Jason und Rick leuchteten Wände, Fußboden und Decke des Raums sorgfältig mit ihren Kerzen ab. Sie bemühten sich kein einziges Detail zu übersehen: Wer auch immer diesen Raum geschaffen hatte, konnte dabei die Absicht gehabt haben, eventuelle Besucher in die Irre zu führen.

»Oh nein!«, protestierte Julia nach der langwierigen, aber ergebnislosen Untersuchung. »Ich kehre jetzt nicht mehr um!«

Sie stellte sich mitten in den Raum und sah sich alles noch einmal gründlich an.

»Es gibt wirklich keinen Ausgang«, murmelte Rick, der die leicht gekrümmten Wände abtastete. Das Felsgestein schmiegte sich an die steinerne Rippe wie die Planken eines Schiffsrumpfs an den Kiel. Je mehr er über diese Ähnlichkeit nachdachte, desto mehr hatte Rick das Gefühl, sich unterhalb eines umgedrehten Schiffes zu befinden. Er erinnerte sich an die vielen Male, als er sich am Strand unter umgestülpten Booten versteckt hatte, die an Land gezogen worden waren, um zu trocknen.

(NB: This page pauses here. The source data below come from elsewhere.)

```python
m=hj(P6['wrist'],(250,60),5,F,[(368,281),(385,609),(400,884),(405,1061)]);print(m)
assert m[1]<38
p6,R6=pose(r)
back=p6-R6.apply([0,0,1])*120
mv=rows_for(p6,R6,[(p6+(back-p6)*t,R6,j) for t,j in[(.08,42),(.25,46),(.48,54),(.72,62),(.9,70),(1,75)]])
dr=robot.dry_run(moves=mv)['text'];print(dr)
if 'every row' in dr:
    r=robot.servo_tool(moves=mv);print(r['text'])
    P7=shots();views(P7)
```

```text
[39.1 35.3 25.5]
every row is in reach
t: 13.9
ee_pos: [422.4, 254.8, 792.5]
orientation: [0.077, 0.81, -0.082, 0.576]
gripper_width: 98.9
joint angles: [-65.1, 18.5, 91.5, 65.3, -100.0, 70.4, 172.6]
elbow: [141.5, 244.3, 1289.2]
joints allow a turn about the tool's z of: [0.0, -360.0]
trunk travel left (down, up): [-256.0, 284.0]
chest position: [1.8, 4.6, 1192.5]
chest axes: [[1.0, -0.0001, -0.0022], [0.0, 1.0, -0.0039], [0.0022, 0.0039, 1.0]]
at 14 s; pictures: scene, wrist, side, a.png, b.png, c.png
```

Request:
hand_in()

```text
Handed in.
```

Jason näherte sich den Rändern des Raums und tastete Zentimeter für Zentimeter den Schnittpunkt zwischen Fußboden und Wand ab. »Stein ... Stein ... Stein ...«

Julia, die noch immer mitten im Raum stand, hob ihre Kerze höher.

»Eins ... zwei ... drei ... vier ...«, hatte sie zu zählen begonnen.

Jason beendete ratlos seine Runde. »Hier außen herum gibt es nur massiven, undurchdringlichen Fels.«

Klack!, machte etwas Schweres, das über Stein rollte. Klack!, und dann: Tum–Tum–Tum–Klack!

»Ich glaube, ich habe da etwas entdeckt«, sagte Julia und klang sehr zufrieden.